Proposed regulatory changes affecting the trust landscape and suggestions that these entities could face much closer scrutiny will likely see a significant reduction in trust numbers.
Hugo van Zyl, chartered accountant and master tax practitioner at Breytenbachs Cross Border Advisory, says there is a real risk that the number of trusts will drop considerably. This is not only the case for so-called active trusts but also for smaller trusts holding a single (for family use only) property, which may be regarded as inactive.
While one tax commentator at the recent 2016 Tax Indaba, suggested that up to half of trusts might disappear as a result of clean-up efforts, Hanneke Farrand, director in ENSafrica’s tax department, says she does not necessarily agree with this view.
Farrand says regulatory changes will improve compliance and create an awareness to keep proper records and pay attention to trust administration.
Trusts with a real commercial purpose will remain intact, even if it comes at a higher tax cost, she says.
However, taxpayers with low value trusts that serve no real commercial purpose “should probably get rid of it”.
Of particular interest, is a Section 7C proposal that aims to curb the avoidance of estate duty and donations tax when someone sells assets to a trust and finances the sale through an interest-free or low-interest loan.
The Davis Tax Committee’s Second Interim Report on Estate Duty also suggests that trusts will likely face meaningful scrutiny going forward. Only 33% of the 333 465 actively registered trusts appear to be tax compliant.
Van Zyl says the majority of his clients typically only hold a second property or holiday home in a trust, particularly where the trust asset is used by siblings or a group of related people and funded through loan accounts. In this case the trust was not created to avoid estate duty, it is merely the most suitable legal entity for the property users. Using a company may have forced a share block company register onto the family or closely related group of people.
For some clients, the best way to deal with the proposal will be to sell the property as the trust has no physical cash to repay the loan. After the sale of the property, the trust will dissolve.
In some instances it may be more advantageous to move the property and the linked mortgage or loan to a company 100%-owned by the trust, he says.
But the Income Tax Act rules as well as the Companies Act rules dealing with such a section 42 arrangement are complex, expensive and have unintended consequences such a share block rules, fringe benefit rules and dividend withholding taxes.
Good or bad?
Although a reduction in trust numbers may simplify Sars’s enforcement efforts, the 7C proposal has been widely criticised with some arguing that it may be discriminatory on a religious basis.

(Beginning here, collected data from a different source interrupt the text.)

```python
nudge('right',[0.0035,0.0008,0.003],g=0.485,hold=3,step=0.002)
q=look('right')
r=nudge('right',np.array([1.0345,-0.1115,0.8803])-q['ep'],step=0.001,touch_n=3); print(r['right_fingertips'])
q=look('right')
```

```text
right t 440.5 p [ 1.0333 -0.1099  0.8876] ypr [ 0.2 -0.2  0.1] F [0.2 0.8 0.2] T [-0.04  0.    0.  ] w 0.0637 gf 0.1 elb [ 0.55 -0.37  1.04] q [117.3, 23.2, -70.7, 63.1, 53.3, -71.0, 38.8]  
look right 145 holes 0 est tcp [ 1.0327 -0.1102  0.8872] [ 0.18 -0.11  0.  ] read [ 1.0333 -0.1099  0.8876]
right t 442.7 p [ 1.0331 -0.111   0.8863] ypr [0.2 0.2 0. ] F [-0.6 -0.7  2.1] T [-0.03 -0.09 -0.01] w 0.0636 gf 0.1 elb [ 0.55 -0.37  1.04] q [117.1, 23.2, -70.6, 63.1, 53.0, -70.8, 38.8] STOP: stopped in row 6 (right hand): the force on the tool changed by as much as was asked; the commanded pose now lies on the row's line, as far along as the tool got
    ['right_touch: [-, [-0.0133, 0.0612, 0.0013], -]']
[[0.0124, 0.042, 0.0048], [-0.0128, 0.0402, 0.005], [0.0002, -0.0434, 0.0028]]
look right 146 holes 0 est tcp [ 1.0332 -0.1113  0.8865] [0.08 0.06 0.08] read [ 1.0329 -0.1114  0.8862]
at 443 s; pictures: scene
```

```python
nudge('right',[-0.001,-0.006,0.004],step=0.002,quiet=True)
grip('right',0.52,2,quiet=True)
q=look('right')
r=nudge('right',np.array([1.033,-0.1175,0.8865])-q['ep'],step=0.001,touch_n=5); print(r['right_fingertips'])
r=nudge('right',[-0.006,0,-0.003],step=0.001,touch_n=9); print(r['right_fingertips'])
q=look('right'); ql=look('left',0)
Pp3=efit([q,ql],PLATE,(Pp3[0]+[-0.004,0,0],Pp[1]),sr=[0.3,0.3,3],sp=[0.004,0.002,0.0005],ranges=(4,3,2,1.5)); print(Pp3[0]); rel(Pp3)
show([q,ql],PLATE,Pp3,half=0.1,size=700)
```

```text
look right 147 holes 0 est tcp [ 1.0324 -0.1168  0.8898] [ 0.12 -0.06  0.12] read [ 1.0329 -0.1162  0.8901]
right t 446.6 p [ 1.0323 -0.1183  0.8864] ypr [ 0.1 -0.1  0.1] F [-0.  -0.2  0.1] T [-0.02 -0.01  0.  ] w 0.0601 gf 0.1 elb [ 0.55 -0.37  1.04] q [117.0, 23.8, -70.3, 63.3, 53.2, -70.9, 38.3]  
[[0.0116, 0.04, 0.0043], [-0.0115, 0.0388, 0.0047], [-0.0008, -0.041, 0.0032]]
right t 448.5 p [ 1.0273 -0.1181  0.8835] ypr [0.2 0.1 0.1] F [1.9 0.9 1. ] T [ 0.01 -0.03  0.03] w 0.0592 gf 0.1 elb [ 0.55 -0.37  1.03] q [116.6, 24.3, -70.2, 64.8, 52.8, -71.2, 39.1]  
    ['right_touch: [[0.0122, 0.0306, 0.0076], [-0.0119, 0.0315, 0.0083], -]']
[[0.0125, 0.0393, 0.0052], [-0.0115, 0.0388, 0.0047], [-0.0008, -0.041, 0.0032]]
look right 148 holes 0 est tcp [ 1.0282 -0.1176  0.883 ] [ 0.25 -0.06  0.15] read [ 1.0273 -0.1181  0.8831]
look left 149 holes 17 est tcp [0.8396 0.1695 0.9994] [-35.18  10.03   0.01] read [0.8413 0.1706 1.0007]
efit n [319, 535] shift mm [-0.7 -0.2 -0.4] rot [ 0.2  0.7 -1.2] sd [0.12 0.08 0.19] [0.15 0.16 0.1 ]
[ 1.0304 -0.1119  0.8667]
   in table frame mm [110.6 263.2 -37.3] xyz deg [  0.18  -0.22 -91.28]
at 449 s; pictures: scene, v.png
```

Moreover, there will be instances where there is not enough liquidity in the trust to settle the tax obligation. It will become very punitive if the trustees are forced to dispose of assets purely for purposes of dealing with the tax liability, Farrand says.
“I think it is really bad. I really think that Section 7C is a little bit immoral,” Van Zyl says.
The proposal does not take existing tax laws into account, and as a result it may trigger two different deeming provisions simultaneously, he argues.
“Which one is going to apply? So there is a conflict.”
Van Zyl says there could indeed be litigation from bigger families and substantial trusts that may take the issue to the Constitutional Court.
Clients of bigger trust companies and corporate trustees may well run into significant problems as trust structures may be too complex to untangle.
Van Zyl says the current proposals aim to plug perceived holes in the tax system, but does not consider the system holistically.
Generally speaking, there are too many proposed legislative changes at the moment, Farrand adds.
One way of addressing existing issues may be to conduct both a validity audit into trusts with the Master’s Office and ensure full tax compliance, before attempting to amend tax law only, Van Zyl says.
The Davis Tax Committee has indicated that despite Sars’s modernisation and reconstruction over the past 15 years, “enforcement measures to contain the use of trusts have received little attention”.
“At the very least, there should be strict enforcement measures in place to ensure that all income of trusts is ultimately subjected to tax at some point,” it said.
But despite the changing landscape, trusts remain a necessity, Van Zyl says.
In some instances, company laws are too complex to cater for situations where property must be secured in a legal structure. For most professional persons, trusts are also necessary for creditor and family protection.
Where a man has children with two spouses and has to look after both families, trusts are also useful to ring-fence the assets per marriage, Van Zyl says.
“There is really a big need for trusts. Yes, the future application will be very restricted, but I think there is a continued need for trusts.”
Farrand says even in the current regulatory environment trusts still have a future.
“There are a whole host of reasons why you would have a trust other than just for the tax ,” she says.
Examples include succession planning, the housing of complex assets such as farms, shares or family businesses, legacy properties, educational trusts or to provide for minors.